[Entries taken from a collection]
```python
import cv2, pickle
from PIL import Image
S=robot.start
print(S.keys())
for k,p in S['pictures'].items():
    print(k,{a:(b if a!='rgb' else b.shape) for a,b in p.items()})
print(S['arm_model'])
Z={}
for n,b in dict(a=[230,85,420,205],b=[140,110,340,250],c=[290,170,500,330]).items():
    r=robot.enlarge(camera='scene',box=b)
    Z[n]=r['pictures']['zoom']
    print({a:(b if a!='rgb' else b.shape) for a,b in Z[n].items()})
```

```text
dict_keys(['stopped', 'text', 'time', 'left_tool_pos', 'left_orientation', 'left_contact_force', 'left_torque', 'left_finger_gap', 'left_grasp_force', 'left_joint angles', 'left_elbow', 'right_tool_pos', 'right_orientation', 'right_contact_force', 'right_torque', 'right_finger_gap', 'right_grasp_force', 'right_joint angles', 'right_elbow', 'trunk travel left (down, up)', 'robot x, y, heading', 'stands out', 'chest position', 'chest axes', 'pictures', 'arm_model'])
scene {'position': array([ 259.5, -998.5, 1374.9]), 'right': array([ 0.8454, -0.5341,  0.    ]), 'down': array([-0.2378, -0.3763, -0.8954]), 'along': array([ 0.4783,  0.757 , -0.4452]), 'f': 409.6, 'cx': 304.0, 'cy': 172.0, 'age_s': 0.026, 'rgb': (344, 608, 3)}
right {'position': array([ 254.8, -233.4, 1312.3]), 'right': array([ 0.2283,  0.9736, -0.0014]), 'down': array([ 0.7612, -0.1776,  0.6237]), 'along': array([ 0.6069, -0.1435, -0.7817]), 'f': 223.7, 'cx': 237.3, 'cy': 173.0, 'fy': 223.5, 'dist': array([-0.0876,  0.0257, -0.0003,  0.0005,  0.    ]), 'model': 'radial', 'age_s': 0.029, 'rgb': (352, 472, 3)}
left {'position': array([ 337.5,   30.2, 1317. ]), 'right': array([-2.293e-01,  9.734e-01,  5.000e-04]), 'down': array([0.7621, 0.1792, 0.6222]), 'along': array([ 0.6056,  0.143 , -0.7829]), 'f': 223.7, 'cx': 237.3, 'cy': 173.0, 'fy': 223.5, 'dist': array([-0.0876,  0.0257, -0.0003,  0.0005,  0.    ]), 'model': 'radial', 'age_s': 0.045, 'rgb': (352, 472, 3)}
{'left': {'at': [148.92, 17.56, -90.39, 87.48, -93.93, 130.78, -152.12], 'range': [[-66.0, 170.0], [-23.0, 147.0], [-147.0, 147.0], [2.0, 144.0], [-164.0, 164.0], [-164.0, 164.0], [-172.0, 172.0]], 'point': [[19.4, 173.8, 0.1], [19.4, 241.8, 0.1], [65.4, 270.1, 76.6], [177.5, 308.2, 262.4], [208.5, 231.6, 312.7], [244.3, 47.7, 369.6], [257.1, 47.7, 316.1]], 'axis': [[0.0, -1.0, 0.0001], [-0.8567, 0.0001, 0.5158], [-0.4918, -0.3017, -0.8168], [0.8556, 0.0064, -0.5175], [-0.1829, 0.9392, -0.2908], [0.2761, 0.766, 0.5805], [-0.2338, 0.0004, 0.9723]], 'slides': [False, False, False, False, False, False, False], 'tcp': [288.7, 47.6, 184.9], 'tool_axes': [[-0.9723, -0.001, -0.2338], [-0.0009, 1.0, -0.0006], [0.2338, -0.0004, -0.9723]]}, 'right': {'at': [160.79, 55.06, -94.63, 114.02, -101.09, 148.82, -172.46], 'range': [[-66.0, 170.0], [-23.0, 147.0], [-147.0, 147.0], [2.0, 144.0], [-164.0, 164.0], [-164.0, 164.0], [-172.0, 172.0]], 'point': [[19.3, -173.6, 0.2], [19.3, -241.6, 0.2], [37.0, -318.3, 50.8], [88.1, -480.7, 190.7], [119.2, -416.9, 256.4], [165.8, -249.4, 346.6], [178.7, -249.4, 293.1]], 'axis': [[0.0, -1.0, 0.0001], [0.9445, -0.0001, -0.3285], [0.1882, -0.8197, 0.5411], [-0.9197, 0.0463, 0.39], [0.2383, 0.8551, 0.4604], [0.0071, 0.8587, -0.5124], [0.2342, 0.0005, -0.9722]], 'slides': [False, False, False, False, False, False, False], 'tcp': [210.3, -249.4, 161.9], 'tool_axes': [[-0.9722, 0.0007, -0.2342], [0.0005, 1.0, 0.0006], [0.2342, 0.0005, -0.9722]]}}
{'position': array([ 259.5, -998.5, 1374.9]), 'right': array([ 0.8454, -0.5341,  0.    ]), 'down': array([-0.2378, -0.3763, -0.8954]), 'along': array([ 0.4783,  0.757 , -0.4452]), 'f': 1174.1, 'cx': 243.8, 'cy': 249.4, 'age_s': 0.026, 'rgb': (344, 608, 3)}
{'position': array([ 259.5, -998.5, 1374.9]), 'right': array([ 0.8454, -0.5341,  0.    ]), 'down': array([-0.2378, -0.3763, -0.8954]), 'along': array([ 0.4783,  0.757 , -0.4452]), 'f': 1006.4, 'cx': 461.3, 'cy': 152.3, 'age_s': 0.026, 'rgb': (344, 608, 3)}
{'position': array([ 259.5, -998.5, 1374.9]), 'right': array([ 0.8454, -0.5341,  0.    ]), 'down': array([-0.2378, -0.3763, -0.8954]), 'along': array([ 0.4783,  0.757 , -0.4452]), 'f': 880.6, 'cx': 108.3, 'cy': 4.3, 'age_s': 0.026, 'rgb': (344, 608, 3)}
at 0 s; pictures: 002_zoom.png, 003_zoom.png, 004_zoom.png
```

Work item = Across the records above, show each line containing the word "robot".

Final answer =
S=robot.start
    r=robot.enlarge(camera='scene',box=b)
dict_keys(['stopped', 'text', 'time', 'left_tool_pos', 'left_orientation', 'left_contact_force', 'left_torque', 'left_finger_gap', 'left_grasp_force', 'left_joint angles', 'left_elbow', 'right_tool_pos', 'right_orientation', 'right_contact_force', 'right_torque', 'right_finger_gap', 'right_grasp_force', 'right_joint angles', 'right_elbow', 'trunk travel left (down, up)', 'robot x, y, heading', 'stands out', 'chest position', 'chest axes', 'pictures', 'arm_model'])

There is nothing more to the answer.